Population Pharmacokinetic Modeling of Oxcarbazepine and Its Active Metabolite 10-Monohydroxy Derivative to Inform Dosing in Children with Obesity.
Jaydeep Sinha, Kanecia Zimmerman, Stephen J Balevic, Chi Hornik, William J Muller, Mobeen Rathore, Marisa Meyer, Yaron Finkelstein, Amira Al-Uzri, Arpita Lakhotia, Stuart Goldstein, Jia-Yuh Chen, Ravinder Anand, Daniel Gonzalez, Best Pharmaceuticals for Children Act–Pediatric Trials Network Steering Committee
Abstract
Open AccessBACKGROUND: Oxcarbazepine (OXZ) is an antiepileptic drug whose pharmacological effect is primarily mediated by its active metabolite, 10-monohydroxy derivative (MHD). OXZ is approved for use in adults and children older than 2 years with an age- and body weight-tiered dosing recommendation, but dosing guidance for children with obesity is lacking. OBJECTIVE: This work aimed to assess the dosing requirements of OXZ in children with obesity to support label extension. METHODS: Two multicenter studies (NCT01431326 and NCT02993861) were conducted in patients receiving standard-of-care OXZ therapy. Participants ≥ 2 years of age with a body mass index ≥ 95th percentile were classified as obese. Plasma concentrations were measured by a validated liquid chromatography tandem mass spectrometry (LC-MS/MS) assay. Nonlinear mixed effects modeling was performed using NONMEM 7.4 to characterize the population pharmacokinetics of OXZ and MHD simultaneously. Simulations were performed to compare MHD systemic exposure in children ≥ 2 years of age with and without obesity. RESULTS: One hundred study participants with a median (range) age of 9 years (44 days-20.90 years) contributed 425 plasma concentrations of OXZ (n = 212) and MHD (n = 213). Fifty-two percent of the participants had obesity.

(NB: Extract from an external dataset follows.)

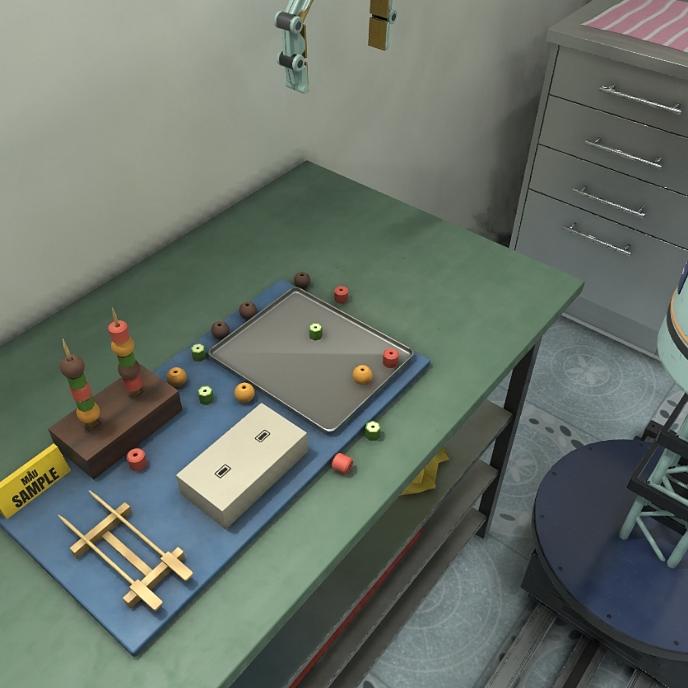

A one-compartment joint parent-metabolite model with linear input-output and bi-directional transformation between OXZ and MHD best characterized the pharmacokinetics. Body size was the only covariate affecting pharmacokinetics, and a fat-free mass-based metric termed pharmacokinetic weight (PKWT) best characterized that effect allometrically. Simulation results revealed that the current dosing regimen of OXZ can produce comparable exposure of MHD in children ≥ 2 years of age with and without obesity. CONCLUSION: A model-informed analysis confirms that the current pediatric dosing regimen of OXZ applies to children in general, regardless of their obesity status.